- Born: 1921 Poland
- Died: 1992 (aged 70–71) US
- Occupation: Businessman
- Known for: Co-founder, Garden Homes
- Spouse: Judith Jakubowiez
- Children: Leonard Wilf
- Relatives: Joseph Wilf (brother)

= Harry Wilf =

American businessman (1921-1992)

Harry Wilf (1921 – 1992) was a Polish-born American businessman, and the co-founder of Garden Homes, one of the largest real estate development companies in the United States.

==Early life==
Harry Wilf was born in Poland in 1921, the son of Ella and Oscar Wilf. At the start of World War II, the Russians deported the family from Jaroslaw, Poland, to a Siberian labor camp.

In 1950, they emigrated to the US, and settled in Hillside, New Jersey.

==Career==
In 1954, together with his brother, Joseph Wilf, he co-founded Garden Homes, one of the largest real estate development companies in the United States.

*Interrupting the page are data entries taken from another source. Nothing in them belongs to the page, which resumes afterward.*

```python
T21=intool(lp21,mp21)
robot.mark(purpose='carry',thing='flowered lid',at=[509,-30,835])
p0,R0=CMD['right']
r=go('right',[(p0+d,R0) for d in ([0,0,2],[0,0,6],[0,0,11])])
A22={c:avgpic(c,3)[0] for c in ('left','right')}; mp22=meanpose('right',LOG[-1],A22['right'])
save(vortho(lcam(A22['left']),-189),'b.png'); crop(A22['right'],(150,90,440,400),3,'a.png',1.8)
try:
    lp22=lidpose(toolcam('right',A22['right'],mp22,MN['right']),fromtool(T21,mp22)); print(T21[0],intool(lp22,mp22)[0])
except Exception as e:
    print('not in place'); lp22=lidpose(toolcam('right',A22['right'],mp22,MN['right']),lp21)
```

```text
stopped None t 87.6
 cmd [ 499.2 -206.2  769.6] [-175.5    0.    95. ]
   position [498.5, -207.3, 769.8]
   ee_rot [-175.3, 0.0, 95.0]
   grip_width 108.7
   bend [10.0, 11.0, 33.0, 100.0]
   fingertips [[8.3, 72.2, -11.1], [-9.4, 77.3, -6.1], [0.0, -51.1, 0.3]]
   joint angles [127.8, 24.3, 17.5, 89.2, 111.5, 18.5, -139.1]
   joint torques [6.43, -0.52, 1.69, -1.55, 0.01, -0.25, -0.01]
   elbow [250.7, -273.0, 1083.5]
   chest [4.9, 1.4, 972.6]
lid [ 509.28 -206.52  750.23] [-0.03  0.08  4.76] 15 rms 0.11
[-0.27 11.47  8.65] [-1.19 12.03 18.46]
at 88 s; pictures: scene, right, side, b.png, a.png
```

In 1964, they founded the Wilf Family Foundation, which later expanded into seven foundations.

==Personal life==
He was married to Judith Jakubowiez (died 2006), and they had a son, Leonard Wilf.

==Legacy==
In 1996, the Jerusalem Foundation renovated a 12 acres park in central Jerusalem (originally called Independence Park, and planted in 1958 by the South African Zionist Federation to commemorate the tenth anniversary of Israel), and rededicated it as Harry Wilf Park.